Nuestras primeras treinta horas en Bloodborne
Nos adentramos en Yharnam.
Nota del editor: Este artículo recoge nuestras impresiones tras cuatro días jugando a Bloodborne. Publicaremos la versión definitiva del análisis a mediados de esta misma semana, una vez el juego esté a la venta y hayamos podido probar en condiciones los servidores y algunos elementos online que todavía no funcionaban al 100%.

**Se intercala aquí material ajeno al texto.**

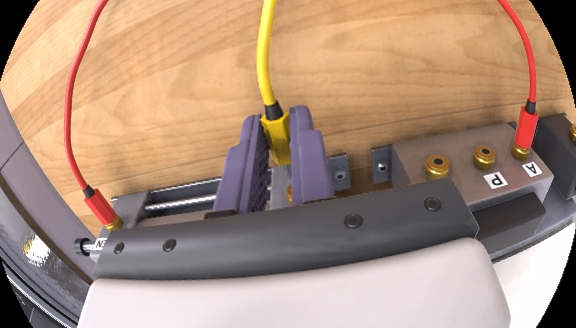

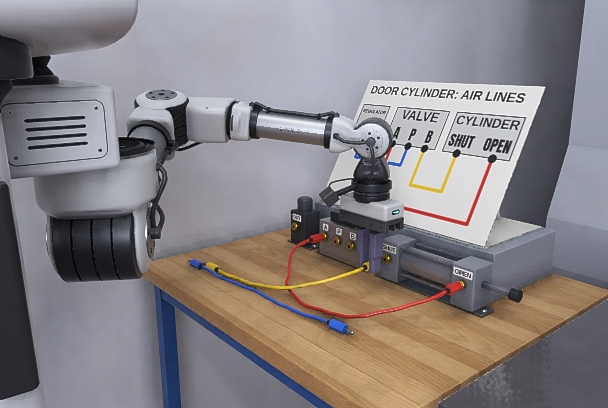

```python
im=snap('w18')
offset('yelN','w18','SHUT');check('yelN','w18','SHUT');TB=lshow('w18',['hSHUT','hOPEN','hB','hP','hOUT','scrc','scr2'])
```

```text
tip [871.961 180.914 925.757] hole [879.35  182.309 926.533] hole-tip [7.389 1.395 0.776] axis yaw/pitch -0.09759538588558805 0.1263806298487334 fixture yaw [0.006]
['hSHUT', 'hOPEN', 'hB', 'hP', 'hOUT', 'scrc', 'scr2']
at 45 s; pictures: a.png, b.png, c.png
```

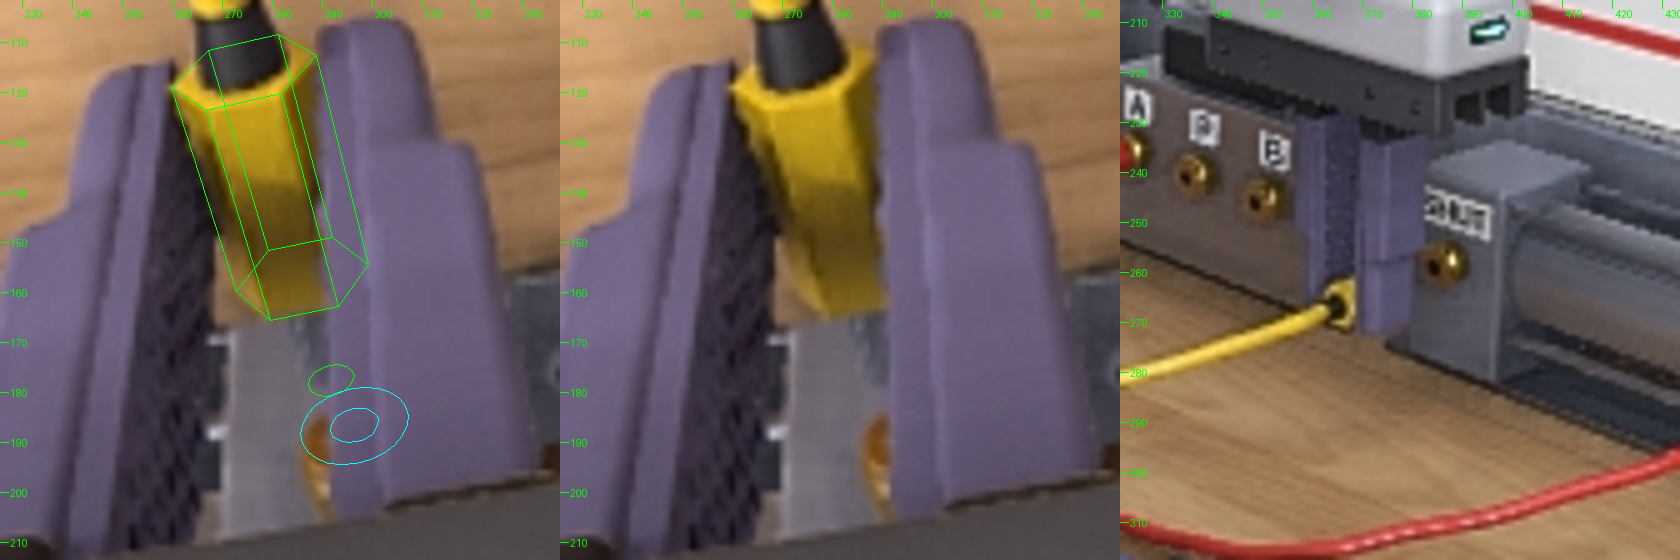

El contador marca ya las veintitantas horas de juego. Has luchado contra licántropos, ogros, perros rabiosos, brujas, masas enfurecidas y bestias deformes para la que todavía no hemos inventado nombres. A veces ganas tú; a veces ganan ellos. La mayoría de las veces son ellos. Con dificultad, y a base de pura cabezonería, has conseguido irte abriendo camino en Yharnam, la ciudad infectada donde se desarrolla la mayor parte de la acción de Bloodborne y uno de los escenarios más asfixiantes y hostiles que podemos encontrar hoy en día en un videojuego. Has aprendido a que ningún lugar es del todo seguro, la tensión sostenida está a punto de quebrarte los nervios y, a pesar de esta incomodidad en la que sumerge el último juego de From Software, ahí estás tú, tras veintitantas horas de triunfos y frustraciones, mirando la luna. De pie en medio de un patio, apuntando la cámara hacia las alturas, preguntándote por qué ese personaje te anima a alzar la vista y contemplar un "cielo de sangre pálida": una luna llena gigantesca hasta el pavor, rodeada de estrellas titilantes y atravesada por retales de nubes.

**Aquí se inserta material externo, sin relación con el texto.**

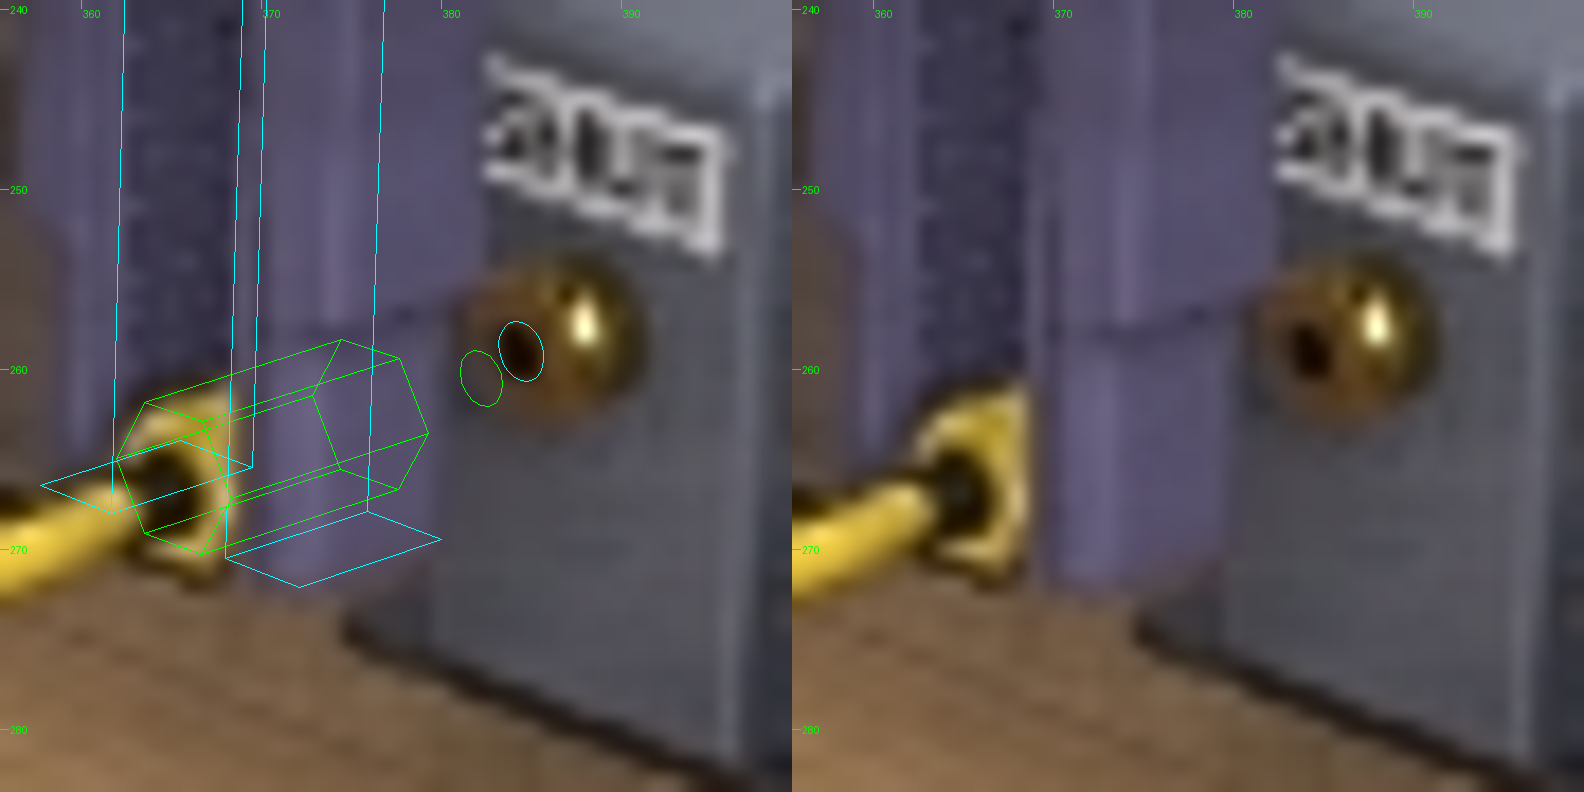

Sabes (porque el juego ya lo ha ido apuntando con sutileza) que la luna juega un papel importante en la historia de Bloodborne, y, aunque no seas capaz de entenderlo de un modo racional, también sabes que está hablando sobre los terribles hechos que han ocurrido en Yharnam.

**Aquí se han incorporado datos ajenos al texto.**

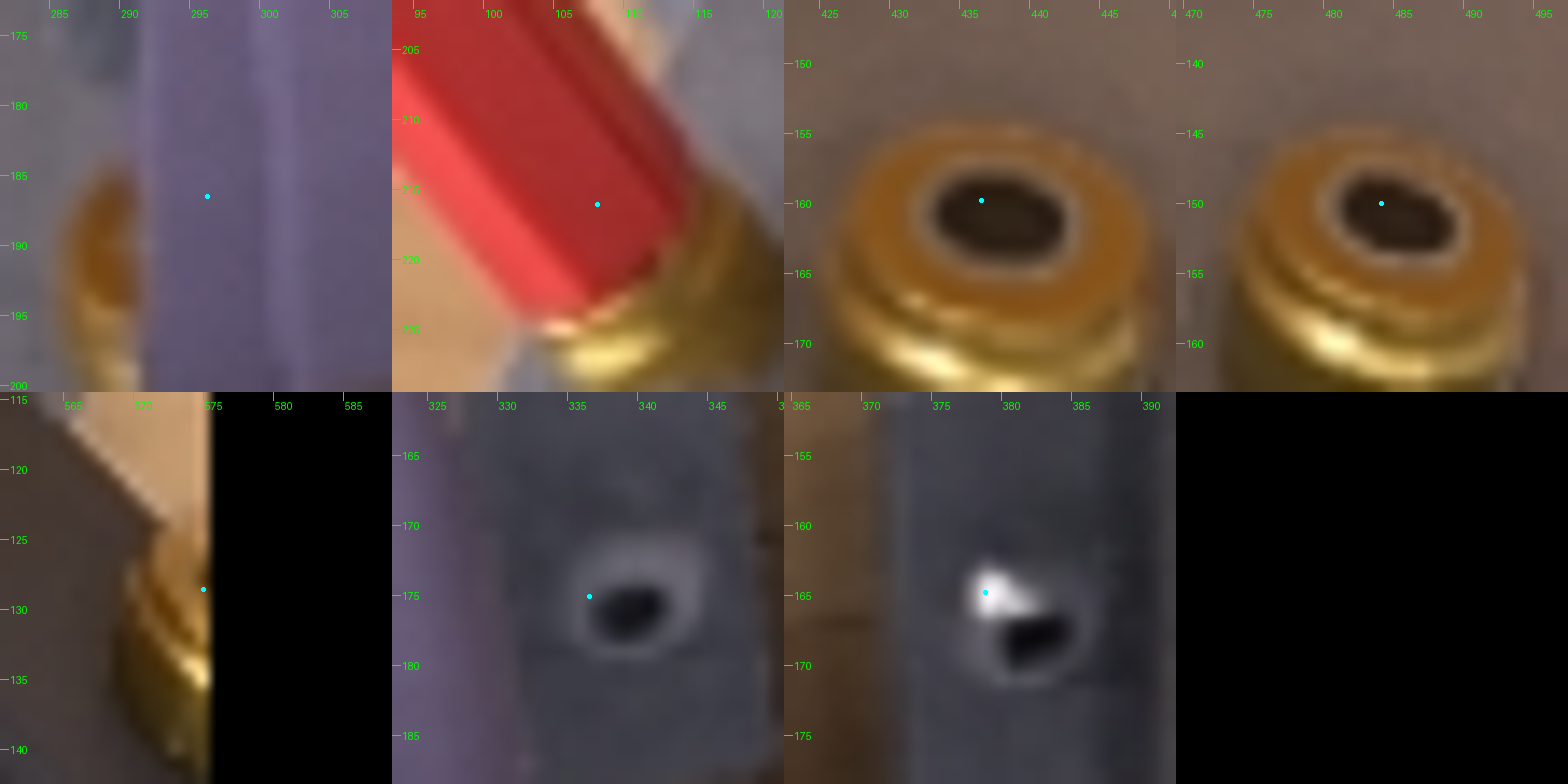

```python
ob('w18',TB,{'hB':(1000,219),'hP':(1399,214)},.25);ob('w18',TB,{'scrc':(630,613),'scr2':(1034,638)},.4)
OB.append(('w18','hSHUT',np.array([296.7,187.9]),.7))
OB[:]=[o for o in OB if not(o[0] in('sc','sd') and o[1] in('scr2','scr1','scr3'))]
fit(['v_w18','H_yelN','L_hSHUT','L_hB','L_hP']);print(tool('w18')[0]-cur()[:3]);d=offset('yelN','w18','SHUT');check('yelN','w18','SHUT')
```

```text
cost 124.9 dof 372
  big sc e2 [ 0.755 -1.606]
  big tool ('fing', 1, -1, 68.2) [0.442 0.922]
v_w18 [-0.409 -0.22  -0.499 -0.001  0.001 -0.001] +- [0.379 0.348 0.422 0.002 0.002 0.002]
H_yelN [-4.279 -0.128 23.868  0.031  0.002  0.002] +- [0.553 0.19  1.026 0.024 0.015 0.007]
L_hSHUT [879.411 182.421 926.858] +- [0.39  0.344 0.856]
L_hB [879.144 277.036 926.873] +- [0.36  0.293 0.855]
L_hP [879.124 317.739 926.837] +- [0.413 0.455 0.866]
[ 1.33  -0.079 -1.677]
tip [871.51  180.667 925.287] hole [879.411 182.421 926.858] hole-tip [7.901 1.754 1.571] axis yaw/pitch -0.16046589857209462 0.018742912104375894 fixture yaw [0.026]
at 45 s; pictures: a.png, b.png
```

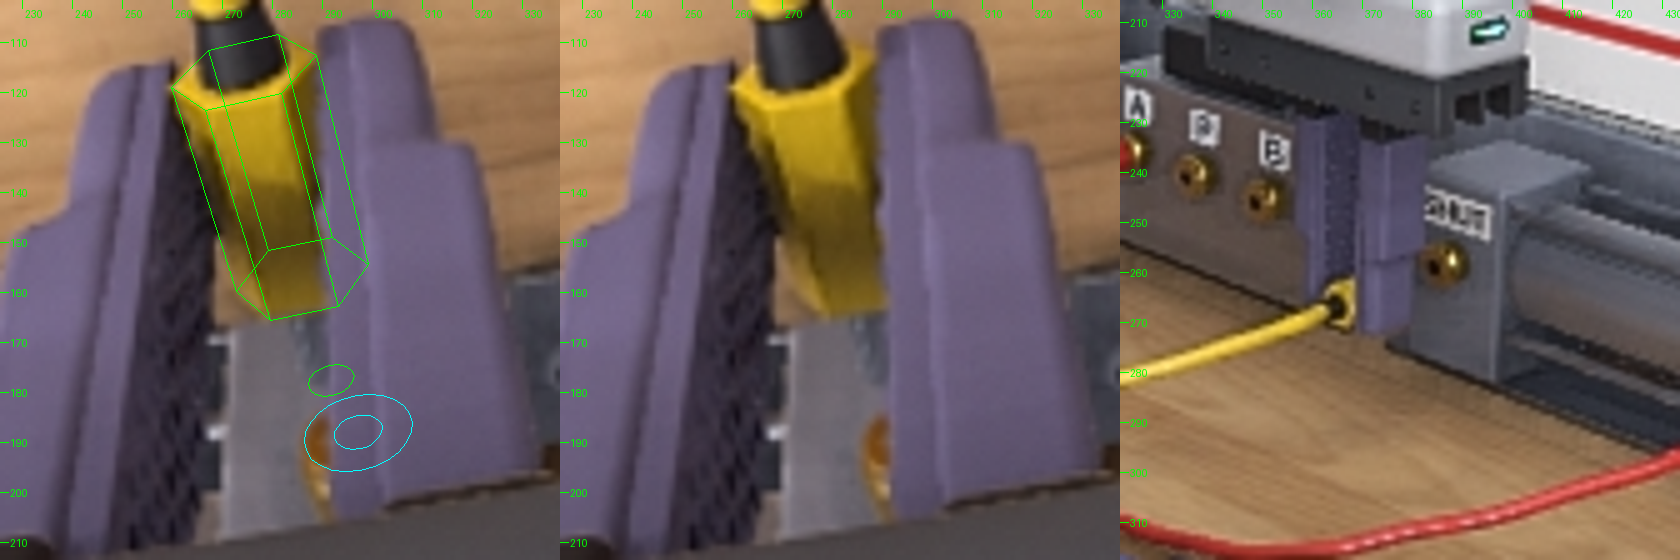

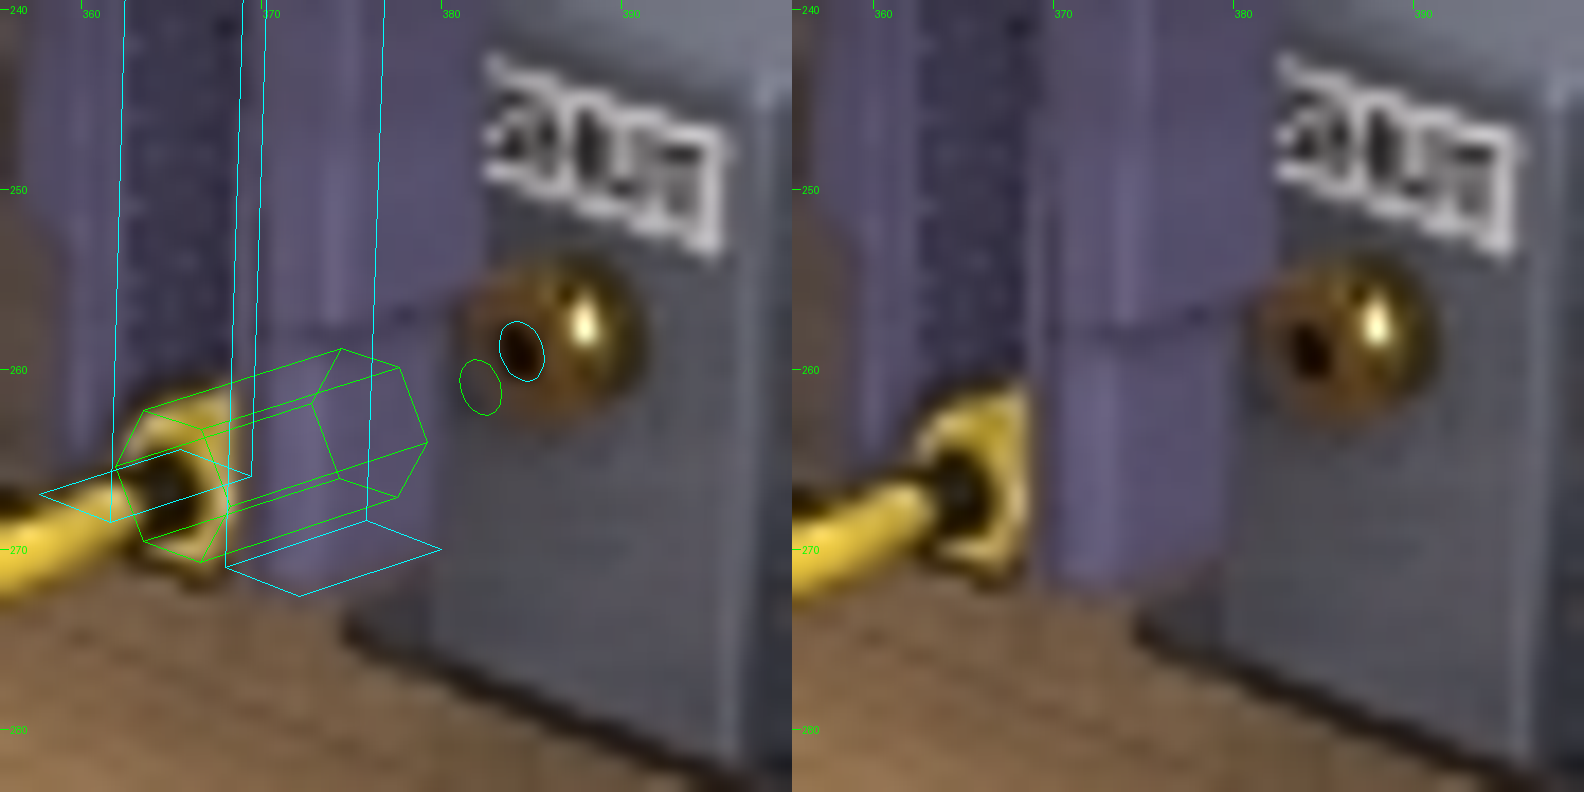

Esta escena -la tuya deteniendo un momento el reloj, dejando de pensar en estadísticas, en rutas alternativas, en enemigos y en la potencia de las armas- también está hablando de por qué estás jugando a Bloodborne. Porque no sólo se trata de un juego atractivo en sus aspectos puramente mecánicos y, sin duda, es más que una rara avis capaz de tratar a sus jugadores con respeto, confiando en su inteligencia y en su capacidad de entender una obra interactiva sin tener que subrayar cada regla subyacente. Uno de los principales motivos por el que jugamos a Bloodborne (como también hicimos con sus antecesores) es porque, a su extraña y macabra manera, se trata de uno de los juegos más hermosos que existen. Es capaz de sacarte la cabeza de la acción más inmediata y ponerte a mirar a la luna sin que parezca un movimiento forzado. Entre el ruido, la furia, el miedo y la hipérbole, From Software siempre ha encontrado lugar para la delicadeza, haikus oscuros introducidos de manera tan natural en el fluir del juego que hace que un momento como el de la luna parezca sencillo de coreografiar, cuando es todo un logro, no más fácil que llevar desde 2009 entregando sólo juegos redondos.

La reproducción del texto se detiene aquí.